Author: Ophelia Benson

  • ‘There are Some Problems Here’

    Average literacy of college educated Americans declined significantly from 1992 to 2003.

  • More Dover

    It’s hard to tear oneself away from The Panda’s Thumb today. They are having one hell of a party over there. And writing one great post after another while they’re at it.

    One on our friend Steve Fuller for example.

    Professor of Sociology Steven Fuller may not know much about the history or content of science (see his recent confusion — just like Linus Pauling’s! — between protein and DNA at Micheal Berube’s blog) but he is good the kind of jargoneering that the Discovery Institute and its allies use to confuse the public about science…Fuller proved to be quite compliant generally, but Judge Jones seems not to to have heard his pleas to institute in Dover a kind of affirmative action program for ID. Instead, it was the repeated acknowledgement that Intelligent Design is, in fact, creationism, that Judge Jones took away as the salient point of Fuller’s testimony…What the TMLC failed to appreciate when they booked Fuller as a witness was that he doesn’t believe in any kind of science.

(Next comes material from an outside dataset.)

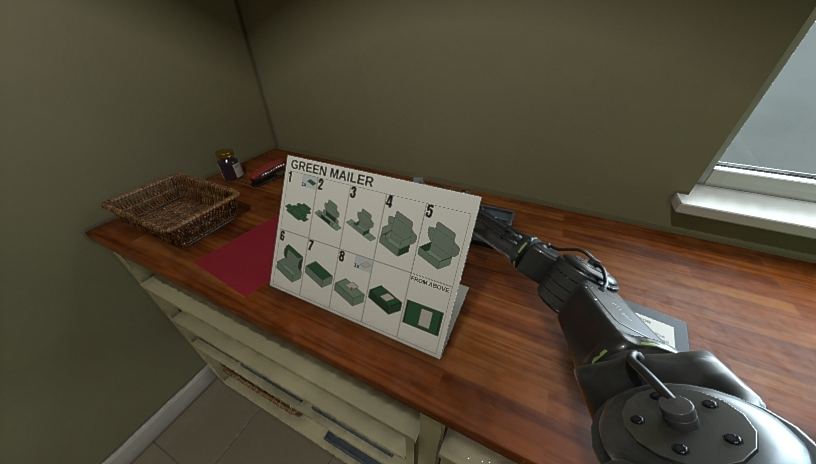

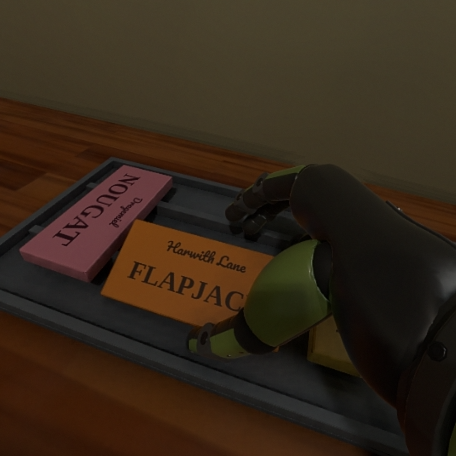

In the pomo view, science is all about social relationships and power dynamics. Whatever privileged role science has in society is fraudulantly obtained. Scientific authority is a sham…Calling an expert witness who doesn’t believe in science to a trial about an idea’s scientific status was probably a mistake. Certainly, Steven Fuller wins second place (behind Michael Behe) in the race for the title of “Best Defense Witness for the Prosecution.”

    Pretty funny! Also satisfying – especially after the display of condescension mixed with confusion he gave at Michael’s.

    And Tim Sandefur does a great one on the judge’s reasoning, full of interesting stuff.

    In summary, the disclaimer singles out the theory of evolution for special treatment, misrepresents its status in the scientific community, presents students with a religious alternative masquerading as a scientific theory, directs them to consult a creationist text as though it were a science resource, and instructs students to forego scientific inquiry in the public school classroom and instead to seek out religious instruction elsewhere. Furthermore…introducing ID necessarily invites religion into the science classroom as it sets up what will be perceived by students as a “God-friendly” science, the one that explicitly mentions an intelligent designer, and that the “other science,” evolution, takes no position on religion…. [A] false duality is produced: It “tells students…quite explicitly, choose God on the side of intelligent design or choose atheism on the side of science.” Introducing such a religious conflict into the classroom…forces students to “choose between God and science,” not a choice that schools should be forcing on them.

    This could turn into something of an education in science and epistemology for a lot of people.

    Avoiding magical explanations is “a ‘ground rule’ of science,” which some call “‘methodological naturalism,’ and is sometimes known as the scientific method.” (at 65). This approach is not arbitrary. It is based on the demands of epistemology as well as the proven superiority of this approach in producing usable results. “[O]nce you attribute a cause to an untestable supernatural force, a proposition that cannot be disproven, there is no reason to continue seeking natural explanations as we have our answer.” (at 66). ID proponents, Judge Jones notes, (and we might mention Beckwith by name here) are trying “to change the ground rules of science to allow supernatural causation of the natural world” to factor into the analysis. (at 67) But this approach would “embrace astrology,” (at 68), among other things. And, in any case, the fact that ID proponents seek “to ‘defeat scientific materialism,’” and “‘replace materialistic explanations with the theistic understanding that nature and human beings are created by God,’” (at 68) demonstrates that ID at least cannot qualify as science, whatever “merit” it might have (at 65). Since the current “essential ground rules…limit science to testable, natural explanations,” only changing those rules would allow ID to qualify as science. But “[s]cience cannot be defined differently.” (at 70).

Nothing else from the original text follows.